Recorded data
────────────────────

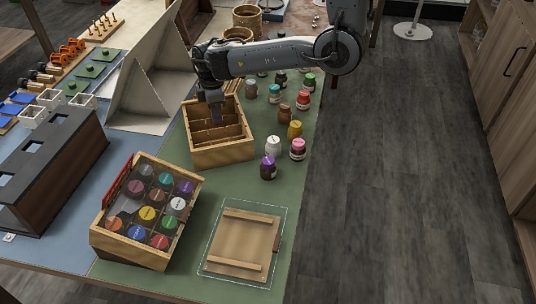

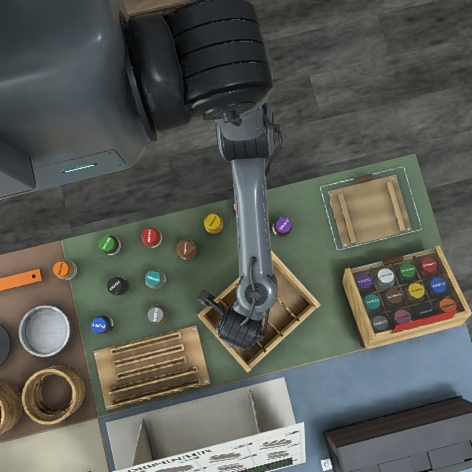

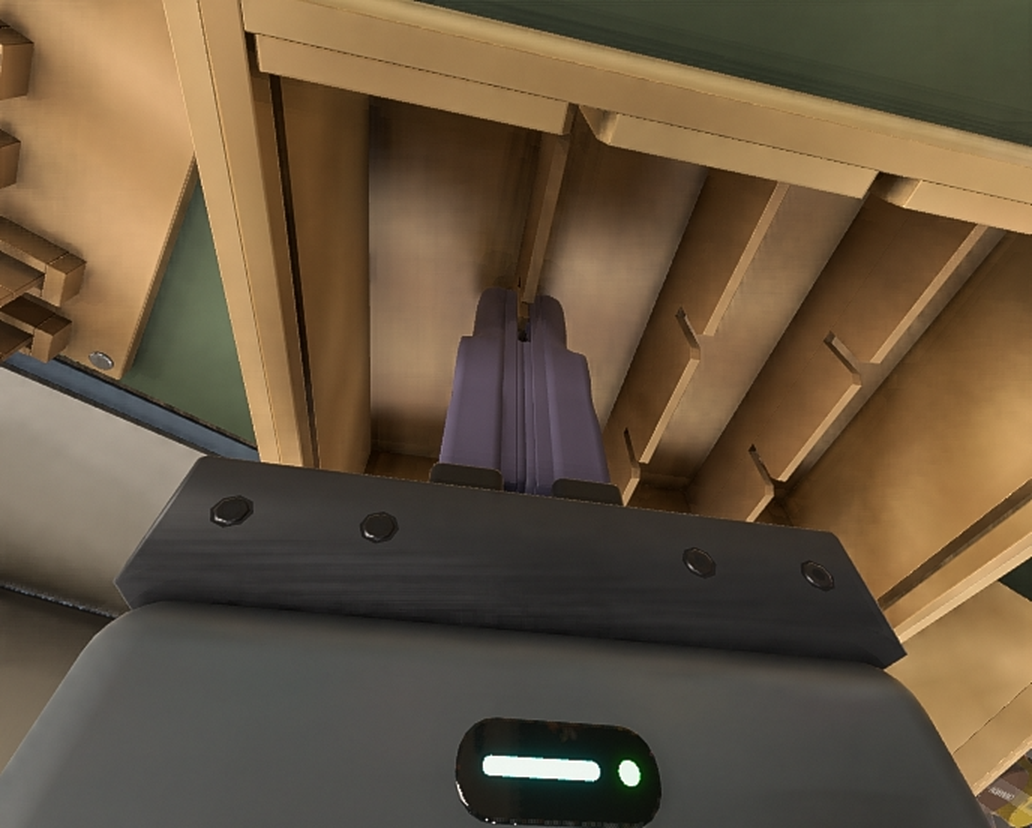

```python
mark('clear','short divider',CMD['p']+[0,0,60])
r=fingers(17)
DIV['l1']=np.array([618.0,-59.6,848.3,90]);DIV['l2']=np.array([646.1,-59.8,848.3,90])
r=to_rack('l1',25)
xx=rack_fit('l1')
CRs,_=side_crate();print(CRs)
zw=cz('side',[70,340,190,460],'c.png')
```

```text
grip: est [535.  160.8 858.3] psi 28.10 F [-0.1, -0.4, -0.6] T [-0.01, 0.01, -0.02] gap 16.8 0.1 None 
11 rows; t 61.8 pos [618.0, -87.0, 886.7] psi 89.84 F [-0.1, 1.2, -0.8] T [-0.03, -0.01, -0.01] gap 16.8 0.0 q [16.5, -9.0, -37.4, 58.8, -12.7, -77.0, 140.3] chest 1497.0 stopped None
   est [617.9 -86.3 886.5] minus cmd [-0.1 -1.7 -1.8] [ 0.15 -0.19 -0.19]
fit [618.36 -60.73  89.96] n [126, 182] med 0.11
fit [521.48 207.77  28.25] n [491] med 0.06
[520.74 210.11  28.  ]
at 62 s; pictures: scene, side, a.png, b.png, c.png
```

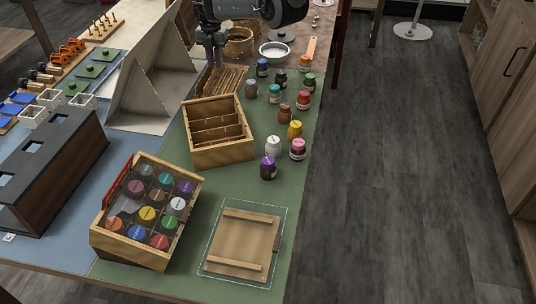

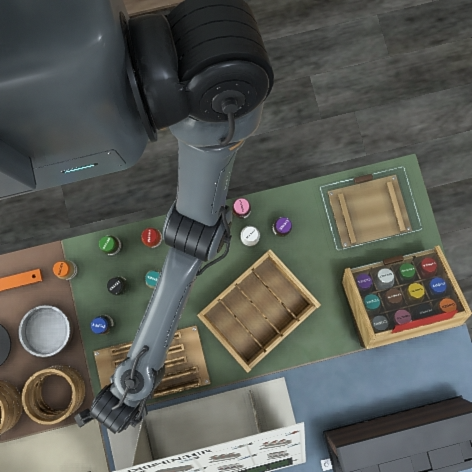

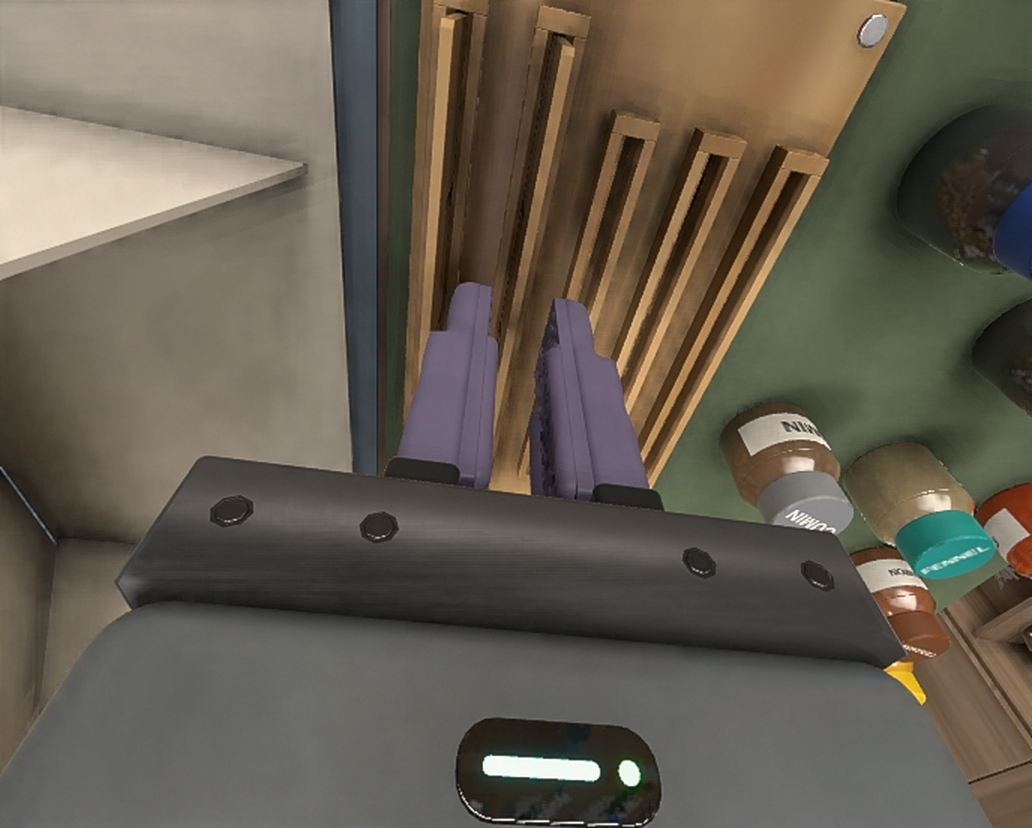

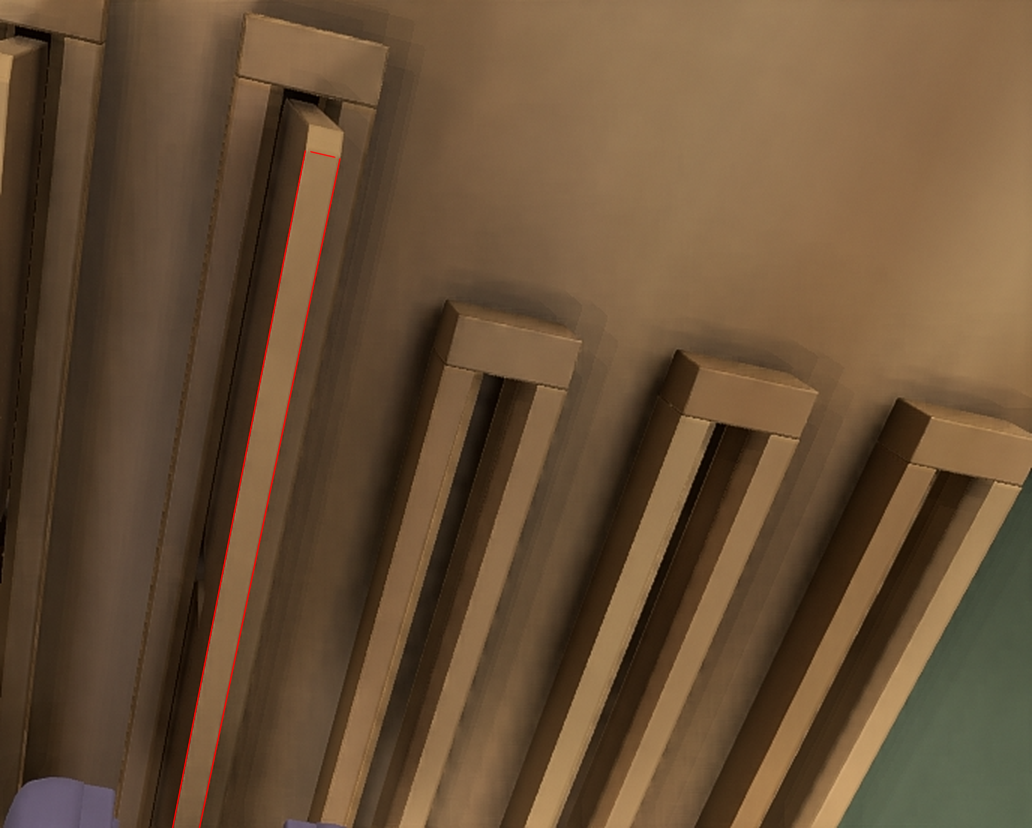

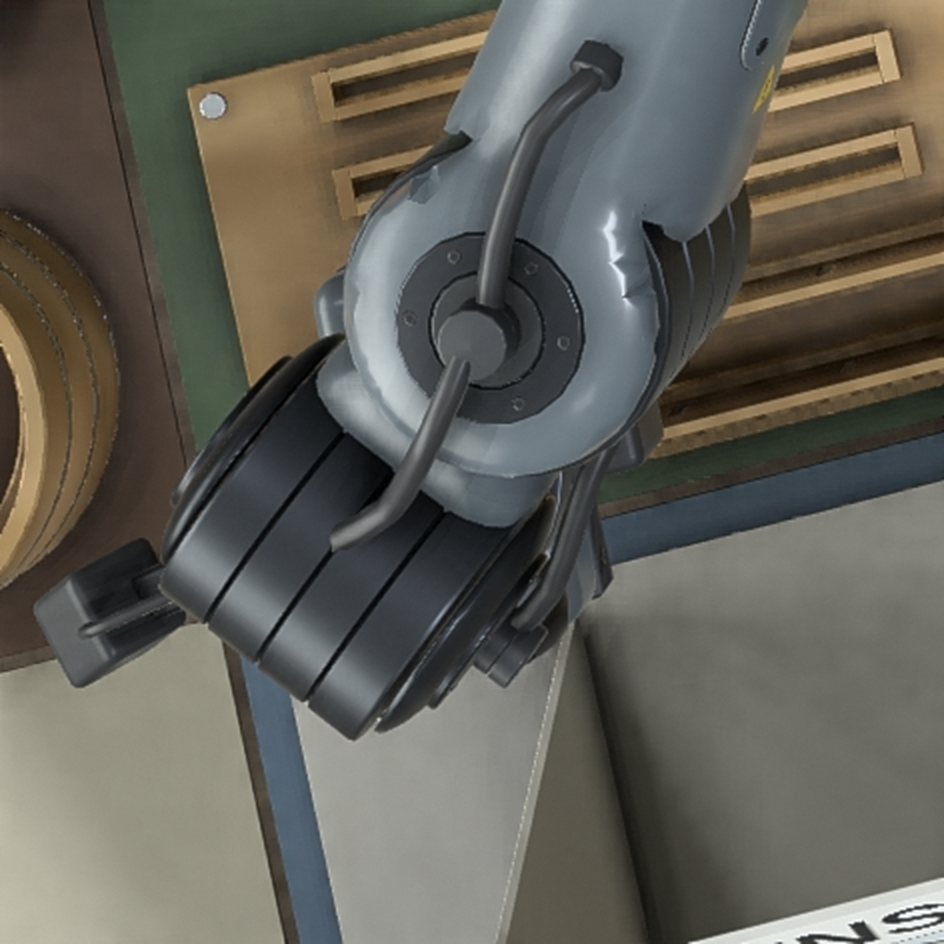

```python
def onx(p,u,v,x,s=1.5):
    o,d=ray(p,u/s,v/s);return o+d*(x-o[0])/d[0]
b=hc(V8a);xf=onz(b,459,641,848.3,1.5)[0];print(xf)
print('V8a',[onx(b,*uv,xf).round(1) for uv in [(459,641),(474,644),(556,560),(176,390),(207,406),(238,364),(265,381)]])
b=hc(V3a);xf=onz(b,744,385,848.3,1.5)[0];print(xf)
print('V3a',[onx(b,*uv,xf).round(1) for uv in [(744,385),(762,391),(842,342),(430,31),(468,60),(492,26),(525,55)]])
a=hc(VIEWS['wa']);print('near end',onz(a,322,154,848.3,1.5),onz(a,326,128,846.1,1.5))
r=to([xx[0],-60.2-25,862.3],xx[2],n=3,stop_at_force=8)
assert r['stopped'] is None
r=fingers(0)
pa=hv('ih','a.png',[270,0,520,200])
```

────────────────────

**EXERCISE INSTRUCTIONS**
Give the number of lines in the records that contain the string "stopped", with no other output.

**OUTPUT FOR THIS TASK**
2